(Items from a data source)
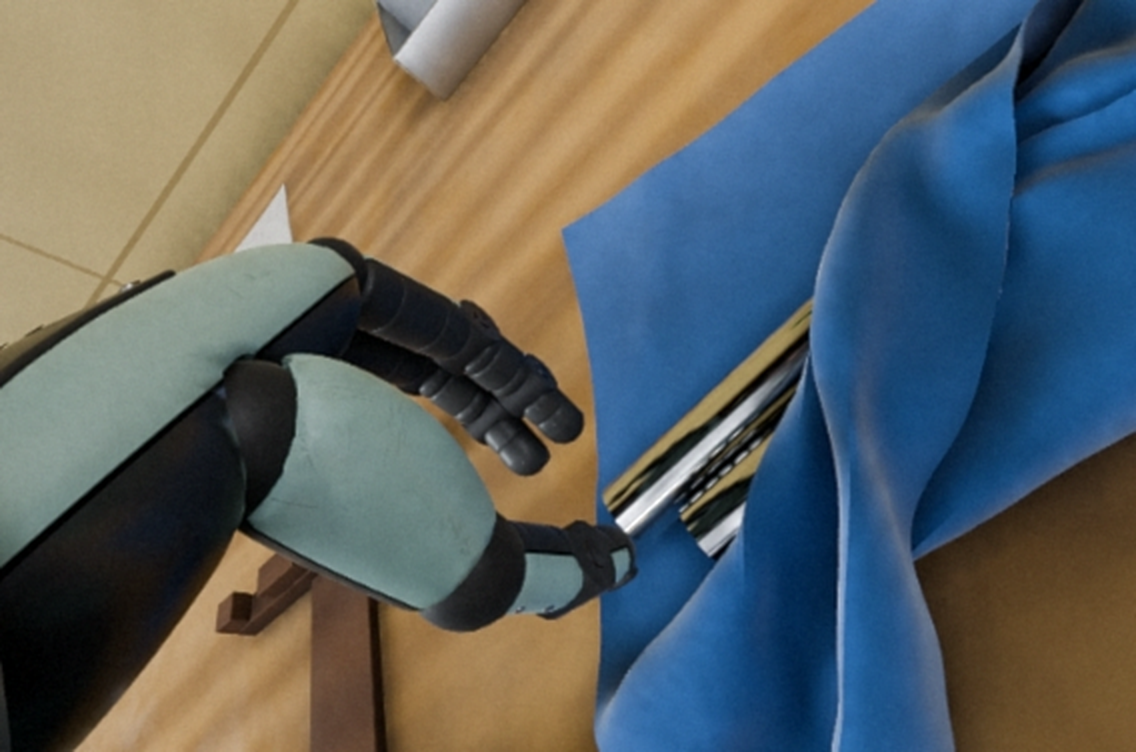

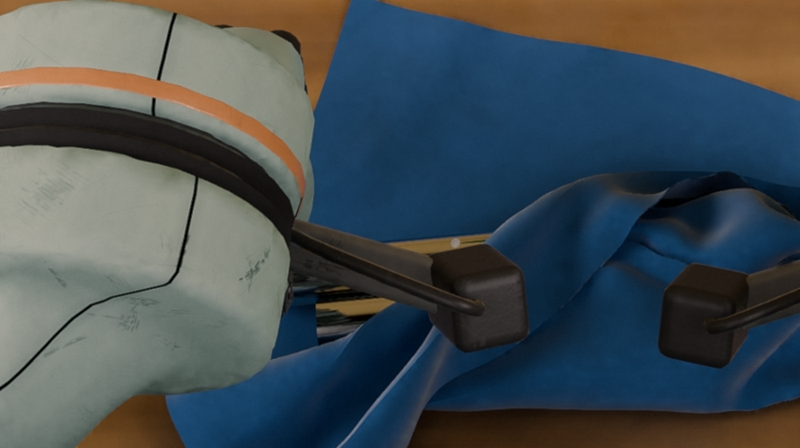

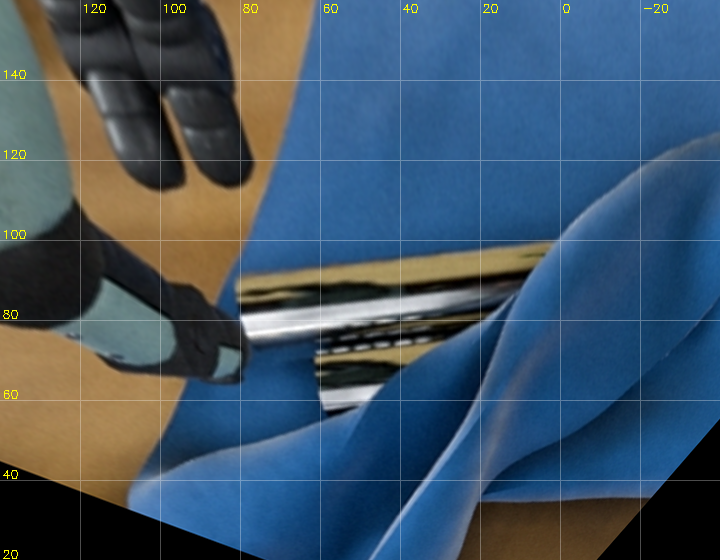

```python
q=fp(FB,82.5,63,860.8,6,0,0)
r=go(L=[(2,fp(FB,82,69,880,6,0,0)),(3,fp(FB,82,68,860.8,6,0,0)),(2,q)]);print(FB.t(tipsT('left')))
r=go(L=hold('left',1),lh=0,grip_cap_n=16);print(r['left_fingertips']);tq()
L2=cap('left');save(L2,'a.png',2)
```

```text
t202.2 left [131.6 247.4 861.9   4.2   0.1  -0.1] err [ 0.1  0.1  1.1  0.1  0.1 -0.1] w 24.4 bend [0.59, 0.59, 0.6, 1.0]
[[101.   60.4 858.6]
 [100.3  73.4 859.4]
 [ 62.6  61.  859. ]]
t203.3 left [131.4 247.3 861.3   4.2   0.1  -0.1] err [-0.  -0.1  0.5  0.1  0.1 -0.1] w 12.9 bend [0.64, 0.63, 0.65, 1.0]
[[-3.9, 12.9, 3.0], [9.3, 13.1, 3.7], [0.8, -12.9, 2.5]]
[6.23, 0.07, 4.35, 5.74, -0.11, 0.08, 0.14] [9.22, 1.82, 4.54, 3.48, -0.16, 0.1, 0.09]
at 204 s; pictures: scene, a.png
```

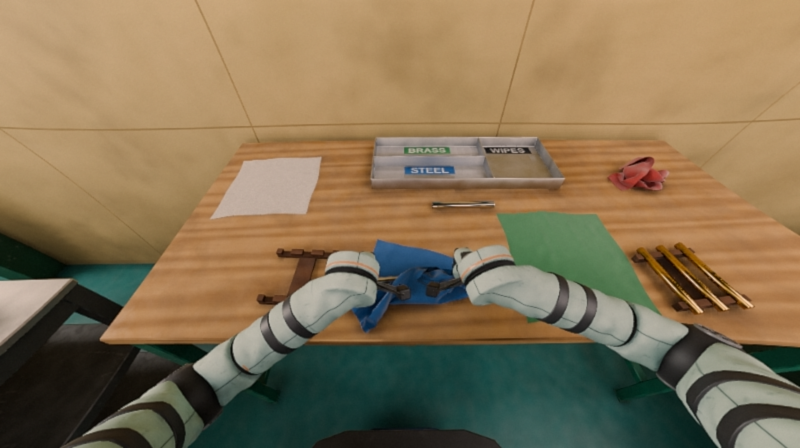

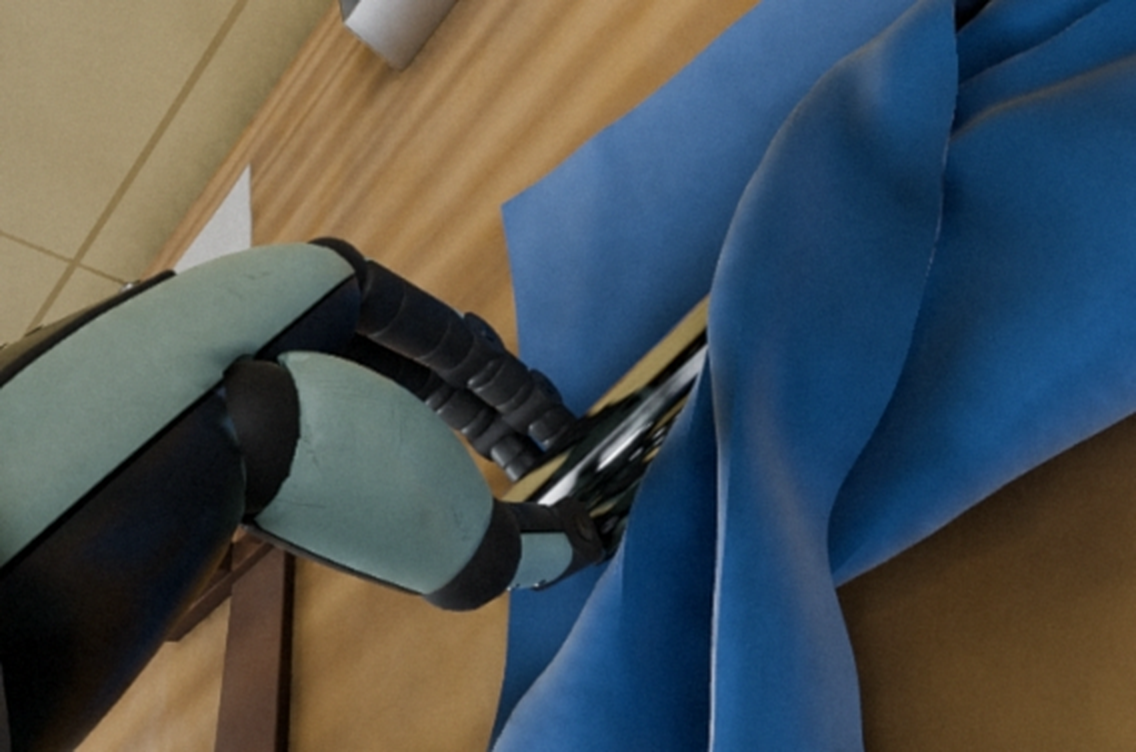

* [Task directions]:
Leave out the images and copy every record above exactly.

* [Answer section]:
```python
q=fp(FB,82.5,63,860.8,6,0,0)
r=go(L=[(2,fp(FB,82,69,880,6,0,0)),(3,fp(FB,82,68,860.8,6,0,0)),(2,q)]);print(FB.t(tipsT('left')))
r=go(L=hold('left',1),lh=0,grip_cap_n=16);print(r['left_fingertips']);tq()
L2=cap('left');save(L2,'a.png',2)
```

```text
t202.2 left [131.6 247.4 861.9   4.2   0.1  -0.1] err [ 0.1  0.1  1.1  0.1  0.1 -0.1] w 24.4 bend [0.59, 0.59, 0.6, 1.0]
[[101.   60.4 858.6]
 [100.3  73.4 859.4]
 [ 62.6  61.  859. ]]
t203.3 left [131.4 247.3 861.3   4.2   0.1  -0.1] err [-0.  -0.1  0.5  0.1  0.1 -0.1] w 12.9 bend [0.64, 0.63, 0.65, 1.0]
[[-3.9, 12.9, 3.0], [9.3, 13.1, 3.7], [0.8, -12.9, 2.5]]
[6.23, 0.07, 4.35, 5.74, -0.11, 0.08, 0.14] [9.22, 1.82, 4.54, 3.48, -0.16, 0.1, 0.09]
at 204 s; pictures: scene, a.png
```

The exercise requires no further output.